И, надо сказать, все блага земные сыпались на этот счастливый дом. Г-н Грегуар женился очень молодым на дочери маршьенского аптекаря, дурнушке и бесприданнице, но обожал ее. Жена платила ему тем же, и оба блаженствовали. Она целиком отдалась хозяйству, преклонялась перед мужем, на все смотрела его глазами и волю его почитала законом; во всем у них были одинаковые вкусы, одинаковые мнения, никогда не возникало никаких разногласий; у обоих был один идеал благоденствия; сорок лет они прожили душа в душу, трогательно заботились друг о друге. Жизнь они вели уравновешенную и без затей, без шума, спокойно проживали сорок тысяч франков в год, а свои сбережения тратили на Сесиль, позднее рождение которой на время перевернуло весь их бюджет. Они и до сих пор беспрекословно исполняли все ее желания, купили вторую лошадь, два новых экипажа, выписывали для нее туалеты из Парижа. Но все это доставляло им только удовольствие, — ничто не могло быть слишком роскошным для их дочери. Сами же они терпеть не могли показного блеска и одевались по старой моде времен их молодости. Всякий расход, не приводивший к практической выгоде, казался им нелепым.

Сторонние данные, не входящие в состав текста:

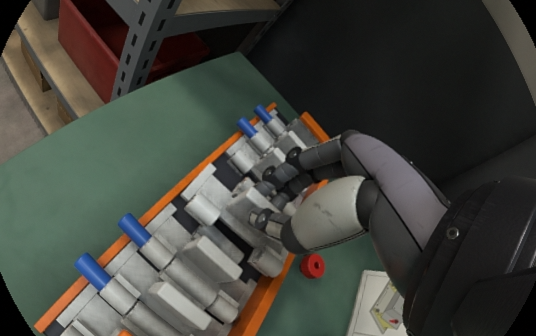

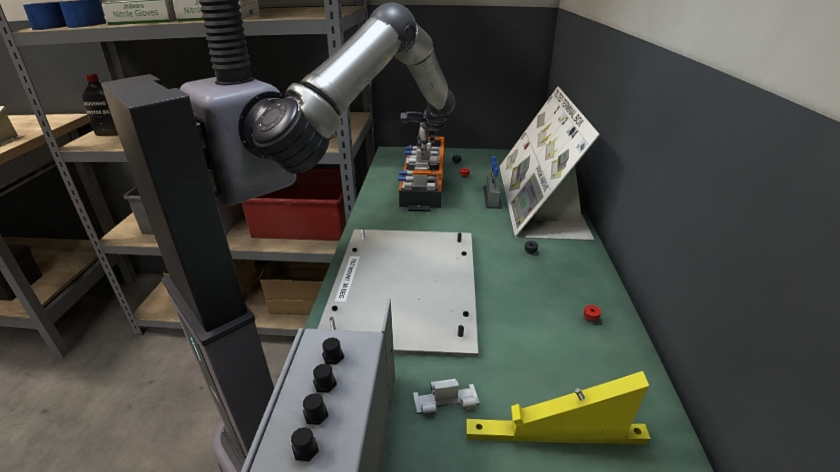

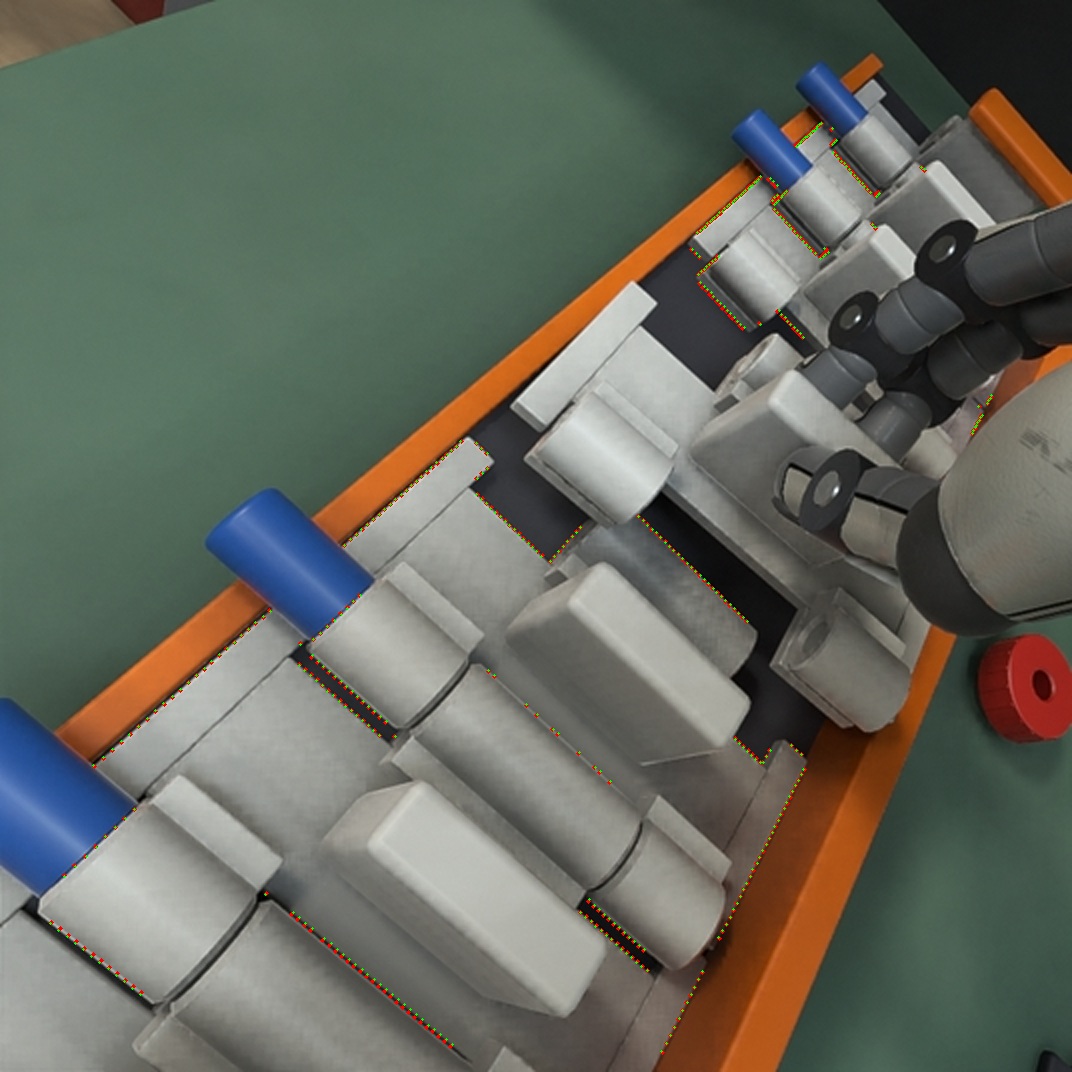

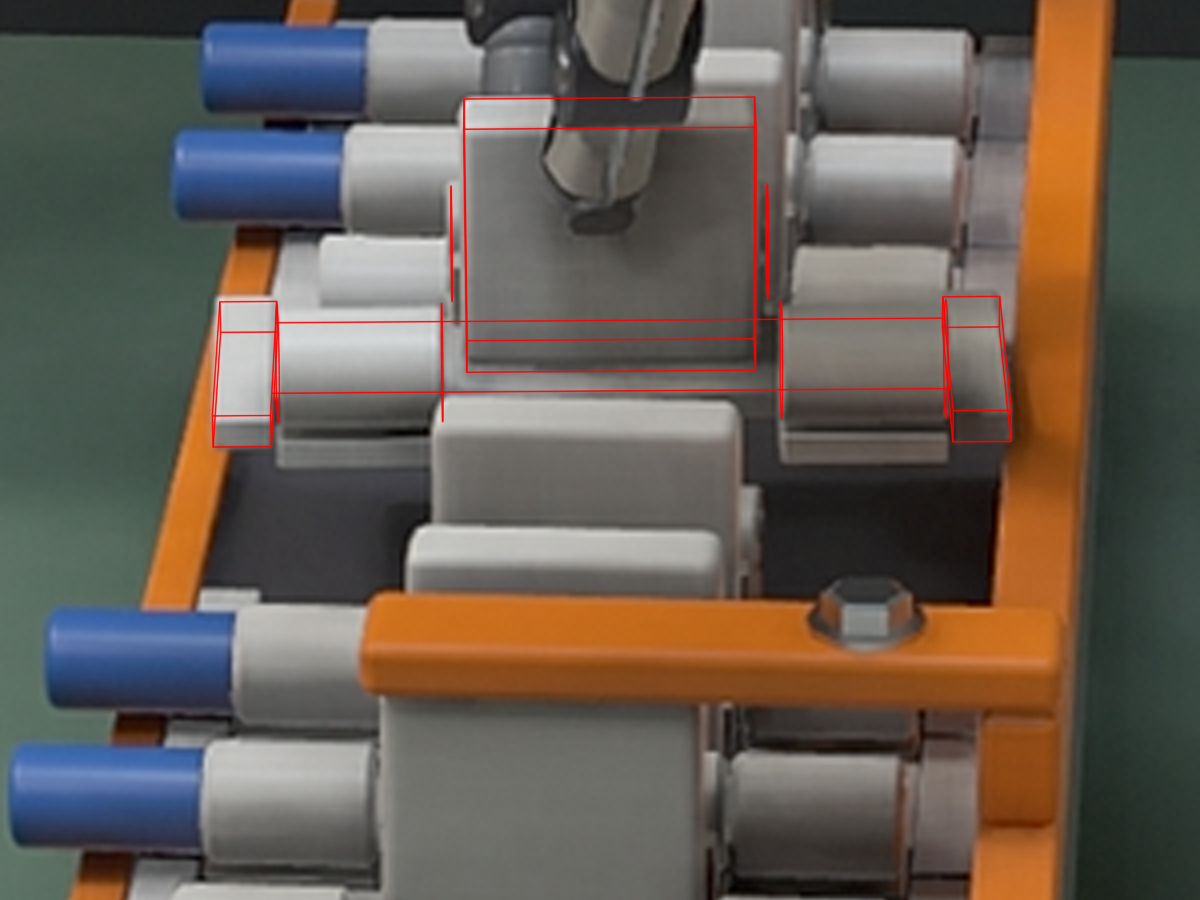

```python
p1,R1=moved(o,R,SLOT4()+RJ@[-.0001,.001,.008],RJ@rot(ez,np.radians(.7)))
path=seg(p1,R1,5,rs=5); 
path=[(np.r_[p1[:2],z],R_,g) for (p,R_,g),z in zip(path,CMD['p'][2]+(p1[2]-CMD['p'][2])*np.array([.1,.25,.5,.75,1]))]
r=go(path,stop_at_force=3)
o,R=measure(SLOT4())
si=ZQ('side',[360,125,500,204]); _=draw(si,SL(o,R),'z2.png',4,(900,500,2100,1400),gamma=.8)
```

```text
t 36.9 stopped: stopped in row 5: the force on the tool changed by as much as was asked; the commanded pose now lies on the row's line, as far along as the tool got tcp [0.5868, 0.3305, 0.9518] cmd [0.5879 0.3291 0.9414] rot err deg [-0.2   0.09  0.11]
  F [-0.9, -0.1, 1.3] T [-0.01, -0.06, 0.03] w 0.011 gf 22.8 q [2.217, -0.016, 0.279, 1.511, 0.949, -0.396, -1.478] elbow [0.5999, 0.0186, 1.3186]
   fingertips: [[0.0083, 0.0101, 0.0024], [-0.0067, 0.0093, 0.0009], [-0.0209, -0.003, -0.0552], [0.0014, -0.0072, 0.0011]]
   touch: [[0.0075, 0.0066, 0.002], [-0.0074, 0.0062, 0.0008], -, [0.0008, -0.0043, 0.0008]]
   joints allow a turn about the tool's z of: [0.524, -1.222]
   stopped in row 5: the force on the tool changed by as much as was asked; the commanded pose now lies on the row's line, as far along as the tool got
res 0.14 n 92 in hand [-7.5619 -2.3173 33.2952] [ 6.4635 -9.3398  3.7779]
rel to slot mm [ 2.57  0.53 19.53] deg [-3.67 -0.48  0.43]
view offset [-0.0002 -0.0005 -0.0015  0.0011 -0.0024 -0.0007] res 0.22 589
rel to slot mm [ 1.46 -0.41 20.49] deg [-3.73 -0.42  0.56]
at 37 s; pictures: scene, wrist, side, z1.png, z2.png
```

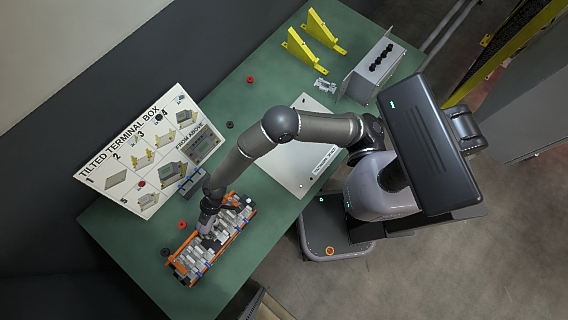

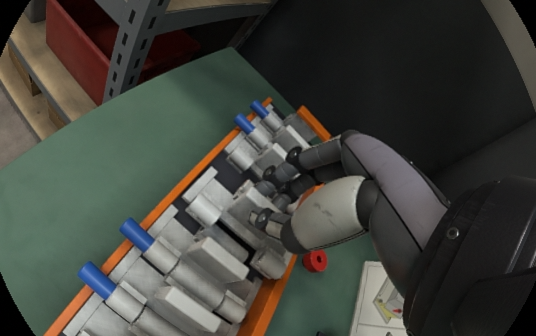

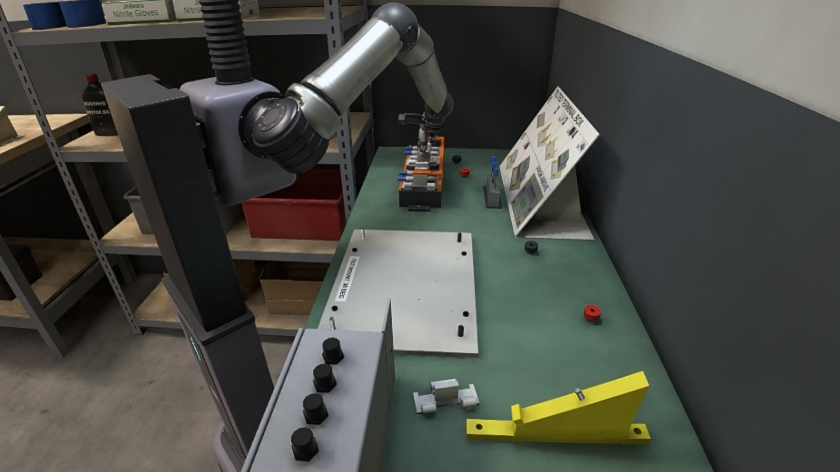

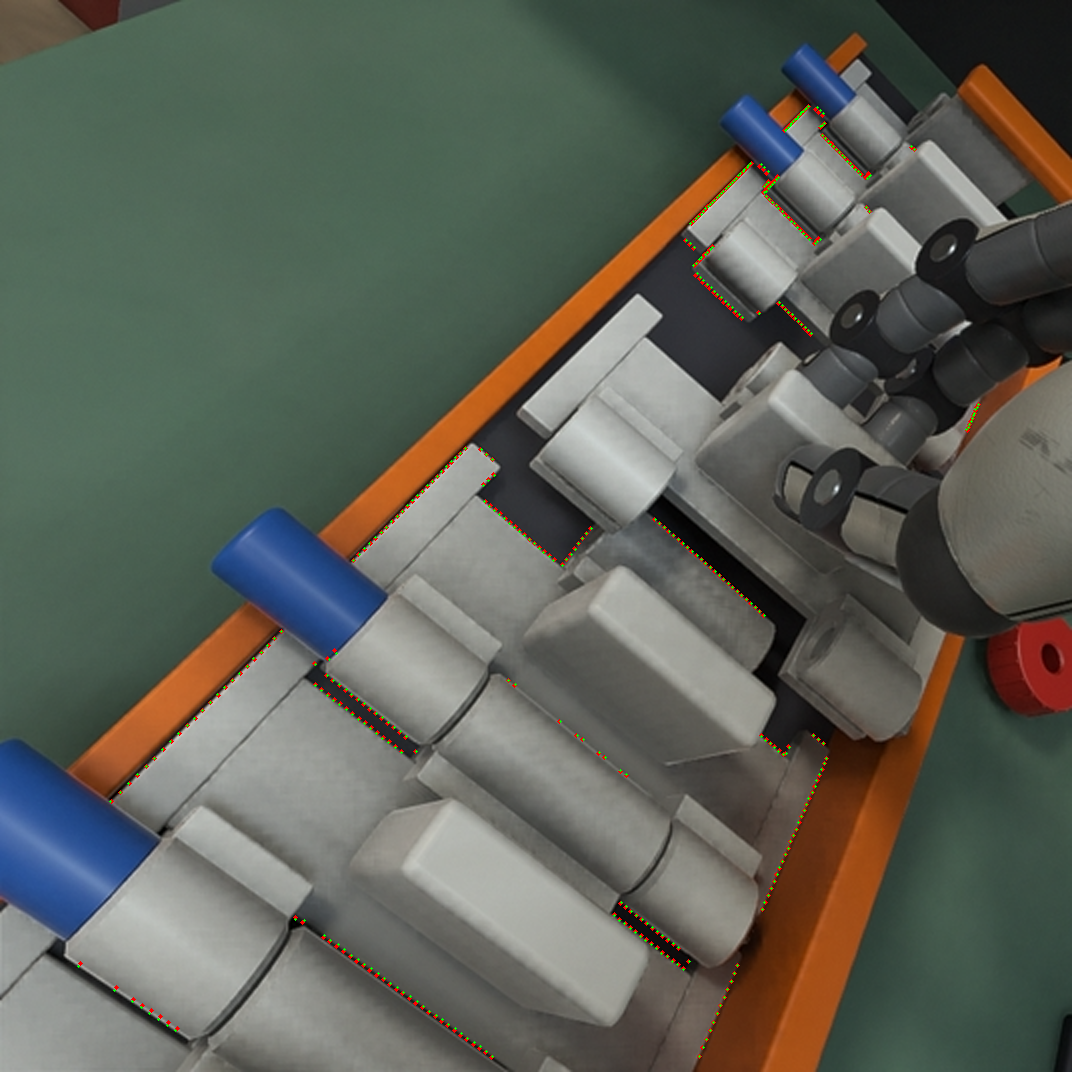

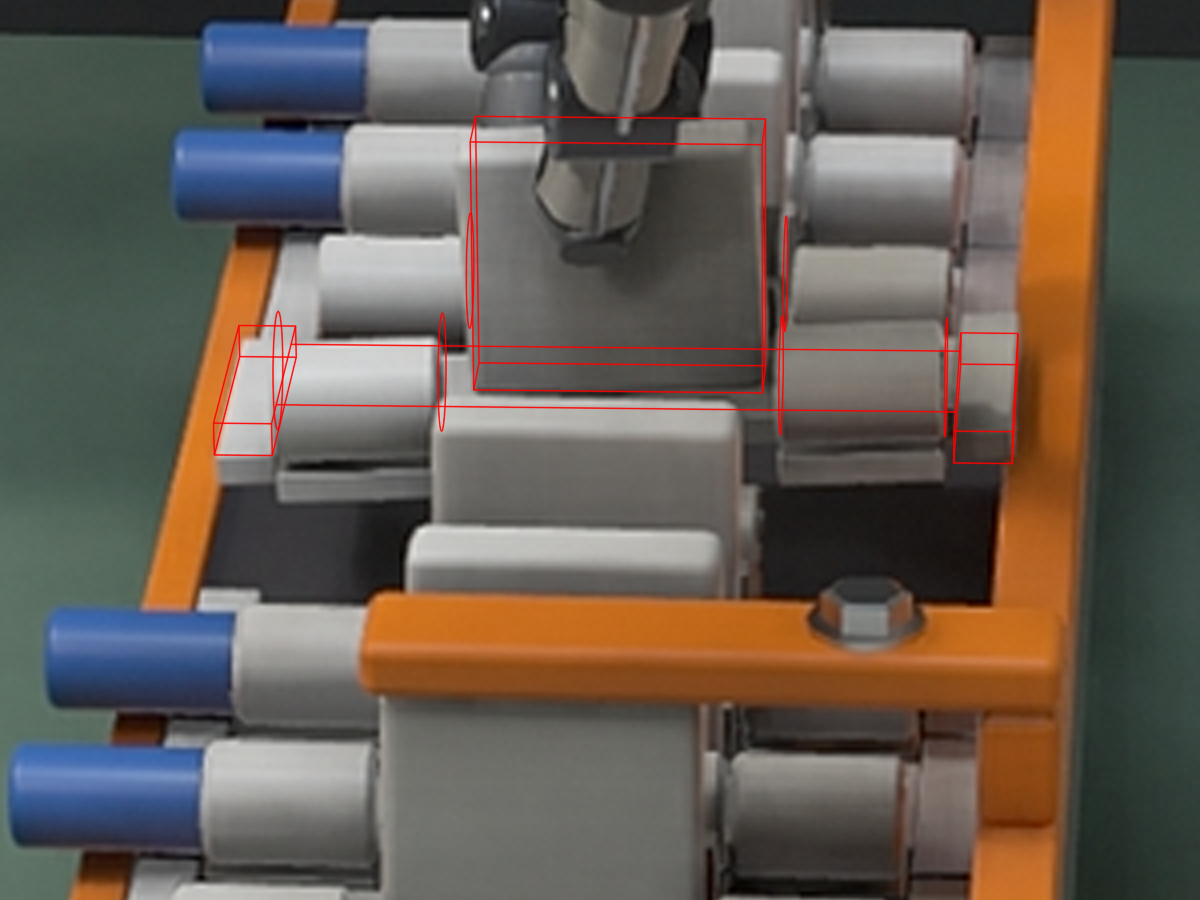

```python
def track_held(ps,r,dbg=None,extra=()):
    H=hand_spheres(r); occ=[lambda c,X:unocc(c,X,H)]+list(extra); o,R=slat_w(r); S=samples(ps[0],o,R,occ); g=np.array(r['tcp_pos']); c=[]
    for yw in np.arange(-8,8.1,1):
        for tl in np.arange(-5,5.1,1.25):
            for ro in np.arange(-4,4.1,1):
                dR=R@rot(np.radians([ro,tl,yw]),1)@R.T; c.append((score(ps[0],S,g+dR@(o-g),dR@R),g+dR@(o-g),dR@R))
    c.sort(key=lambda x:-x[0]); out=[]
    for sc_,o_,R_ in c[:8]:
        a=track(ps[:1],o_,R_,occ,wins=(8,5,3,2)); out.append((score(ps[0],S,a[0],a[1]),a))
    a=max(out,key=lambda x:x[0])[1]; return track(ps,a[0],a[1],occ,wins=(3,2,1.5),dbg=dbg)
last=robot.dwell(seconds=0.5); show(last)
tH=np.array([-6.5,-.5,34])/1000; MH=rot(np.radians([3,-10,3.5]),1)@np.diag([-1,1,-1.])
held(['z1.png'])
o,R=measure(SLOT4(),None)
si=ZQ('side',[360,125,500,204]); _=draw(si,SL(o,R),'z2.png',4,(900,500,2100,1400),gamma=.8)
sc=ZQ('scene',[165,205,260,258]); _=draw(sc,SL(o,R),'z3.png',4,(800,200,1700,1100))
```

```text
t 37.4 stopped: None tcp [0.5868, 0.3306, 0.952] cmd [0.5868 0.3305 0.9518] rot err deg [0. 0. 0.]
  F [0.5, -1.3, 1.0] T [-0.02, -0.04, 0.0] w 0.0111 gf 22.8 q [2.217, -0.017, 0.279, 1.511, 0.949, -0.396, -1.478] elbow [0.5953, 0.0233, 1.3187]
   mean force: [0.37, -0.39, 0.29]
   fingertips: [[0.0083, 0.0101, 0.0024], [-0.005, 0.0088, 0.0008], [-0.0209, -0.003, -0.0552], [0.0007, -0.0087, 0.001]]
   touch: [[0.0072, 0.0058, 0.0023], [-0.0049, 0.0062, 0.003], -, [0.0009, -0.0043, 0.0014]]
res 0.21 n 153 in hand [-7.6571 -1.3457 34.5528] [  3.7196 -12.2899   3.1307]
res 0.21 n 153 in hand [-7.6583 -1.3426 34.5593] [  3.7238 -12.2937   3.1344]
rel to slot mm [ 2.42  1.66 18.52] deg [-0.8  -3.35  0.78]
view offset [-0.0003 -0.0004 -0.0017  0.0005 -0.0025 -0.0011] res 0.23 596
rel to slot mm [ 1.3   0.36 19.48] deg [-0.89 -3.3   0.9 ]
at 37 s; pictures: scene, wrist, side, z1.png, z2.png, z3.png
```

Итак, они ждали в столовой. Вдруг распахнулась дверь, и звонкий девичий голос воскликнул:
— Так вот оно как! Теперь уж без меня завтракают!
Это явилась Сесиль, только что вставшая с постели, с заспанными глазами, кое-как причесанная, в наспех накинутом белом шерстяном капоте.
— Ну нет! — воскликнула мать. — Ты же видишь, мы тебя ждали. А ты, верно, не спала ночью, бедная детка? Ветер тебе мешал, да?
Девушка удивленно посмотрела на нее.
— Разве был ветер? Я и не знала, всю ночь спала без просыпа.
Всем троим это показалось забавным, и они рассмеялись; прыснули от смеха и служанки, подававшие на стол, — весь дом развеселила мысль, что барышня проспала беспробудно двенадцать часов подряд. И лица совсем просияли, когда была подана слоеная булка.
— Подумайте! Мне слойку испекли! — воскликнула Сесиль. — Вот так сюрприз! Свежая, тепленькая! Буду макать ее в шоколад! Вот вкусно!
Сели за стол. В больших чашках дымился горячий шоколад. Разговор долго шел о свежеиспеченной булке. Онорина и Мелани, оставшись в столовой, подробно рассказывали о выпечке булочек и смотрели, как дочь и родители поглощают слоеное тесто, замаслившее им губы; обе служанки говорили, что очень приятно печь сдобные булки, когда господа кушают с таким удовольствием.
Во дворе яростно залаяли собаки, — очевидно, на чужого. Грегуары подумали, что явилась учительница музыки, приезжавшая из Маршьена по понедельникам и пятницам. К Сесиль приезжал также и преподаватель литературы. Все свое образование девушка получала дома, в Пиолене, живя в блаженном невежестве, и, капризничая, как ребенок, выбрасывала учебники за окно, когда наталкивалась на слишком скучную материю.